Depuis 2006, l’Agence nationale de sécurité sanitaire de l’alimentation, de l’environnement et du travail (Anses) n’émettait qu’un avis sur les dossiers d’autorisation de mise sur le marché (AMM) soumis par les industriels ; la décision d’autorisation ou non de ces produits était prise par le Ministère de l’Agriculture. Suite à la loi du 13 octobre 2014 d’Avenir pour l’agriculture, l’alimentation et la forêt, l’Anses aura en charge l’ensemble de ces missions à partir du 1er juillet 2015.
Pour mener à bien la gestion des AMM, l’Anses va créer une direction séparée de sa direction de l’évaluation des risques. L’Agence veut ainsi assurer l’indépendance des deux activités en toute transparence. Elle estime avoir besoin d’environ 35 équivalent temps pleins pour la prise en charge de ses nouvelles missions. La loi de Finances prévoit la création de 10 nouveaux postes pour 2015, 15 autres devraient être pourvus cette année par réaffectation de postes en interne. Pour les 10 postes restants, l’Anses espère les obtenir de l’Etat en 2016.
Phytopharmacovigilance : suivre la réalité sur le terrain
La loi d’avenir agricole prévoit aussi de renforcer les dispositifs de contrôle des produits autorisés sur le terrain. L’objectif est de suivre les effets éventuels des pesticides sur la santé humaine, que cela soit pour les travailleurs ou la population générale. Mais l’environnement n’est pas en reste : l’agence devra surveiller la santé des écosystèmes, de la faune et de la flore et les contaminations des milieux par les pesticides. Ainsi, si des signes montrant la toxicité d’un produit s’accumulent sur le terrain, l’Anses devra réagir rapidement pour reconsidérer l’AMM. « Une fois le produit sur le marché, il faut être capable d’être attentif à tout signal qui pourrait nous amener à remettre en cause telle ou telle décision au niveau de l’AMM », précise Marc Mortureux, directeur de l’Anses. C’est ce que la loi appelle la « phytopharmacovigilance ».
Améliorer les dispositifs existants
L’Anses n’a pas d’unités présentes sur le terrain. Pour la phytopharmacoviligance, il lui faut donc miser sur la structuration des systèmes existants. «Ce dispositif va être mis en place dès cette année et va s’appuyer sur une série d’organismes qui dans différents domaines collectent un certain nombre de données», prévient Marc Mortureux.
Différents dispositifs de collecte d’information pilotés par divers acteurs publics recueillent en effet d’ores et déjà de nombreuses informations relatives aux effets sanitaires des pesticides. Le principal défi ne consiste donc pas à créer de nouveaux dispositifs de collecte d’informations nouveaux, mais à les renforcer et permettre l’interprétation d’un point de vue sanitaire des données apportées. «Il reste un gros travail à faire pour avoir un dispositif beaucoup plus réactif, mieux adapté à cet objectif», assure Marc Mortureux.
L’agence se verra néanmoins doter d’une petite capacité propre d’inspection. « C’est important, lorsqu’il y aura un événement d’avoir des personnes qui pourront aller concrètement constater sur le terrain et récupérer toutes les données utiles », reconnait Marc Mortureux. Ces moyens permettront aussi de mettre en oeuvre des campagnes de contrôle des produits phytosanitaires déjà présents sur le marché pour «vérifier la conformité de ces produits mis sur le marché par rapport aux dossiers tels qu’ils sont déposés», précise-t-il. L’agence aura également la possibilité de mener des études indépendantes ciblées pour mieux documenter certaines interrogations.

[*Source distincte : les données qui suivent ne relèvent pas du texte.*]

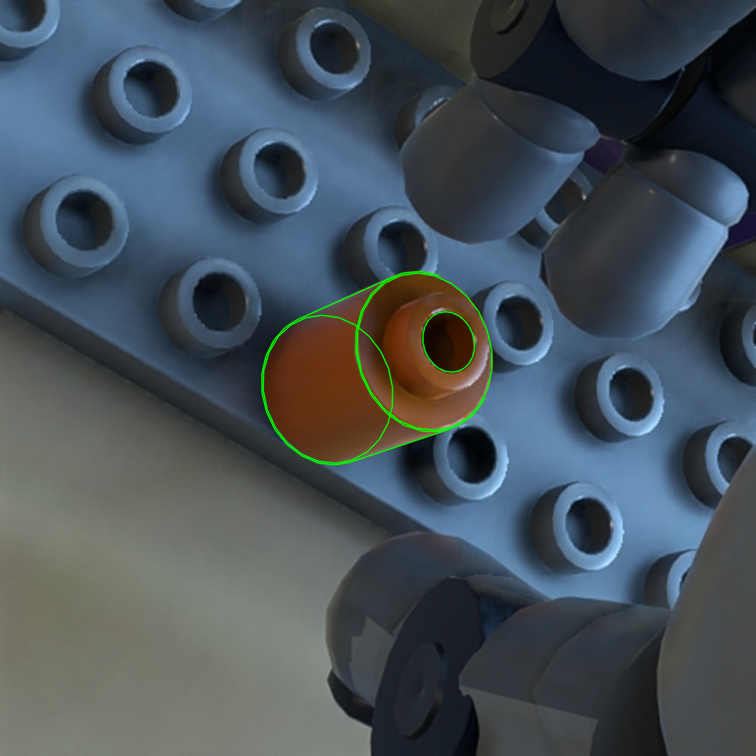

Concernant les nouveaux produits, l’Agence aura la possibilité de comparer leur toxicité à celle de produits déjà présents sur le marché. Pour les substances actives, qualifiées de « candidates à la substitution », si des produits moins dangereux et aussi efficaces sont déjà présents sur le marché, l’AMM ne sera pas accordée.
Des études sur les pesticides attendus pour cette année
Les résultats de l’expertise sur les expositions des travailleurs agricoles aux pesticides et les conclusions de l’étude Pesti’home sur les utilisations domestiques des pesticides sont attendus d’ici la fin de l’année pour la France métropolitaine.
Par ailleurs, l’Anses a été saisie en 2014 pour contribuer à la définition de modalités d’une surveillance nationale des pesticides présents dans l’air ambiant. D’ici la fin de l’année, elle établira une liste prioritaire de 10 à 20 pesticides à surveiller dans l’air en France métropolitaine, puis début 2016, dans les régions d’outre-mer. Elle proposera également une stratégie d’échantillonnage pour évaluer l’exposition de la population aux pesticides dans l’air.